The M-Index rankings featured in my weekly StatSheet provide assistance in making proper fund/ETF selections when buy signals are being generated.
The best time to utilize the ranking system is at the beginning of a buy cycle, right after trend lines have been crossed to the upside. In other words, we are looking at bear market territory in the rear view mirror and therefore are approaching the trend lines from a level below.
In the context of the ranking food chain, reader John had this question:I want to make sure I am on the same page as you.
Assume I want in the market now and buy your top 6 M-rated funds/ETFs with a 7% trailing stop. Do I just continue to hold those till I either get stopped out or get a sell signal?
And when I get stopped out, do I then buy the top rated M-rated ETFs on your list as a replacement?
The short answer is yes and no. The current bull market, which started according to my trend tracking approach on 6/3/2009, is now some 15 months old. During this period, we have seen stunning rallies and tremendous market collapses.
More recently, economic news reports have been negative with the major indexes now hovering below their respective long-term trend lines, while our domestic Trend Tracking Index (TTI) still hovers in bullish territory by +2.01%.
In other words, our domestic TTI is now approaching its trend line from a level above and not from below.

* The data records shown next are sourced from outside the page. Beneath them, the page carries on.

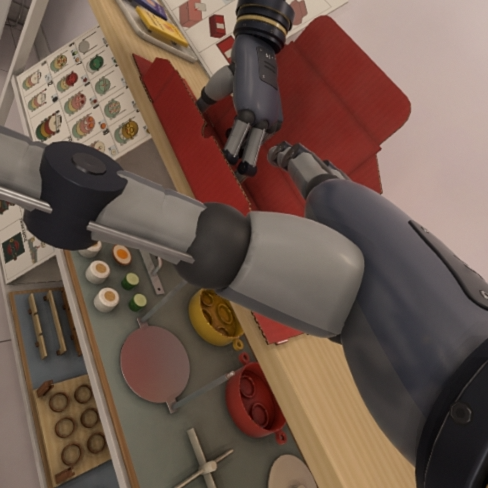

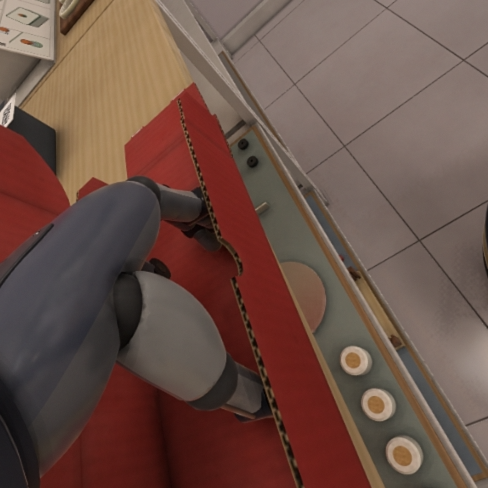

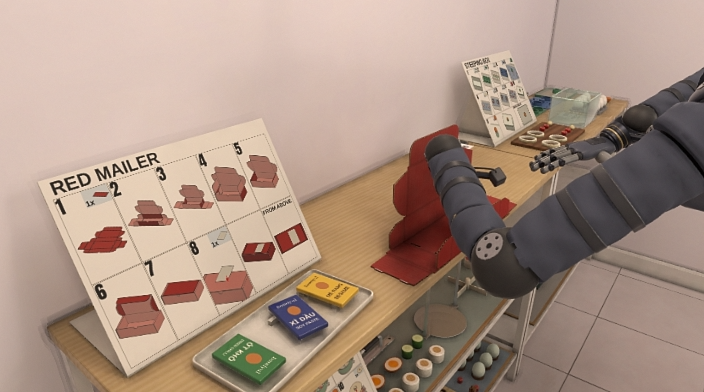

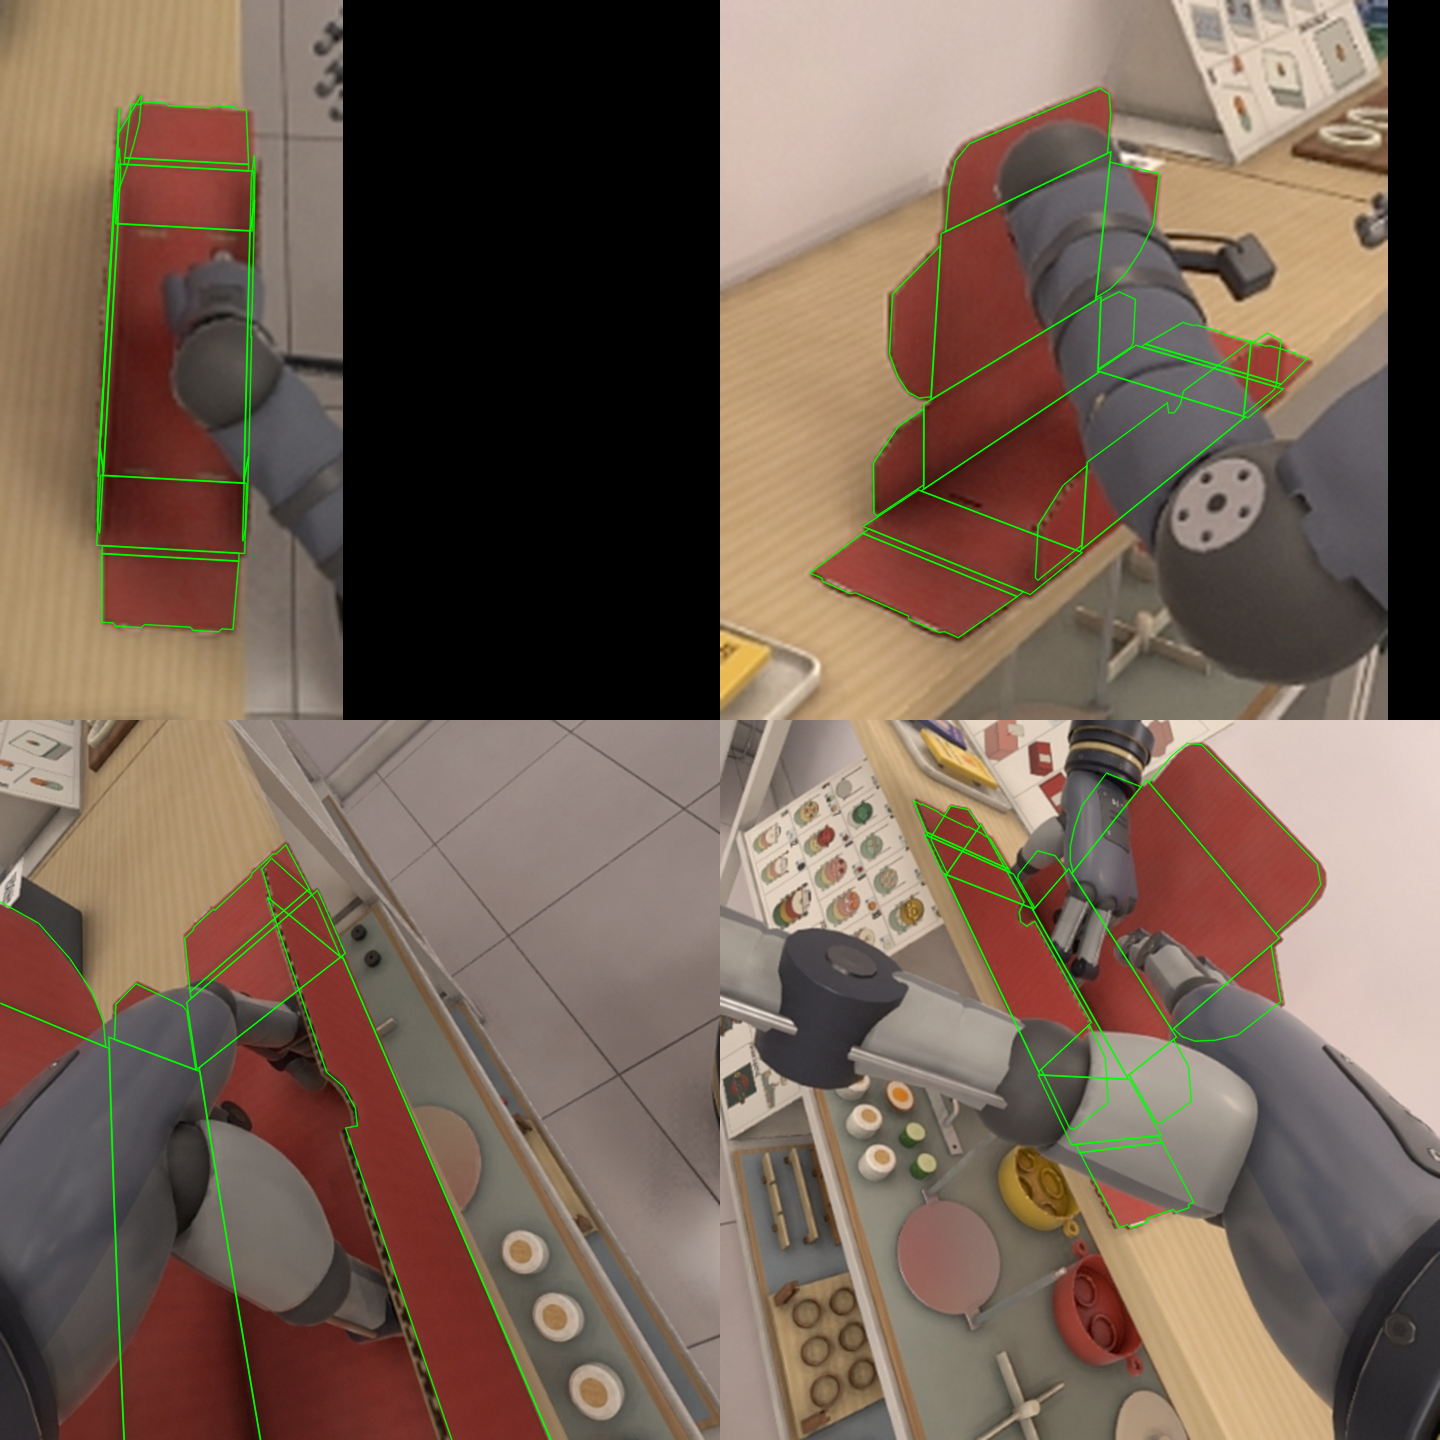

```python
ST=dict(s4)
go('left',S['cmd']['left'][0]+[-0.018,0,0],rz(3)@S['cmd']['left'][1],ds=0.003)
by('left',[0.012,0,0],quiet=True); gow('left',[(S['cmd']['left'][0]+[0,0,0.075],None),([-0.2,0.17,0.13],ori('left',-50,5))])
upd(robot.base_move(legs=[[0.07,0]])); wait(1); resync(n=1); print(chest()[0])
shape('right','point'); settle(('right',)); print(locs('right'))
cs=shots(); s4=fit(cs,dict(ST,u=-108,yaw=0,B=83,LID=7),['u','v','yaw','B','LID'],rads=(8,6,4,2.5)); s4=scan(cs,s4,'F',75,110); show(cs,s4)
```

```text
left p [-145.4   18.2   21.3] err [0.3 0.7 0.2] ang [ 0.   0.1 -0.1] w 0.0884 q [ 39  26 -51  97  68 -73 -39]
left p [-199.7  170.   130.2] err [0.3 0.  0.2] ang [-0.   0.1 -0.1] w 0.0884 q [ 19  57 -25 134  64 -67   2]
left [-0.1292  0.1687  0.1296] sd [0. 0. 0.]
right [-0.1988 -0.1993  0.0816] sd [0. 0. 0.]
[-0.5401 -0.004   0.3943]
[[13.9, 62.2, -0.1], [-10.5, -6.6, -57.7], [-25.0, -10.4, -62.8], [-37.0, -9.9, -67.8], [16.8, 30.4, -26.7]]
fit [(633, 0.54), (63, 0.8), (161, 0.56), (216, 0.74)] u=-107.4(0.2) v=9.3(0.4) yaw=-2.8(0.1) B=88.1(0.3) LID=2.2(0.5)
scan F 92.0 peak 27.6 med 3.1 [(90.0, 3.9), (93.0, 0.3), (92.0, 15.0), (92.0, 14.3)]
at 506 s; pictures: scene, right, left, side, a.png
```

Sure, if you are an aggressive investor, you can pick some of the few domestic funds that are still ranked positive by the M-Index.
However, if you look at their respective positions, relative to their long-term trend lines (column %M/A), you’ll find that they are all in negative territory. That means, despite our domestic TTI still being bullish, the funds/ETFs listed in the StatSheet are predominantly bearish.
If you are looking to invest in this environment, the domestic market nor the international one, are not the areas to focus on. Sector and Country funds, along with bond ETFs, offer far better momentum numbers at this time.
Again, you need to be the aggressive type to establish a position right now. If you do, my suggestion is to always drop down the rankings by a few notches so that you don’t get stopped out unnecessarily. The higher the ranking, the higher the volatility! That is why I recommend the use of a 10% trailing stop loss for Country and Sector funds/ETFs.
If you get stopped out, you need to reevaluate as to what area, if any, momentum has shifted to. If momentum numbers approach zero, or are negative, this is not the time to try to be a hero and engage in bottom fishing. Wall Street is littered with bodies who were convinced that “the market simply can’t go any lower.”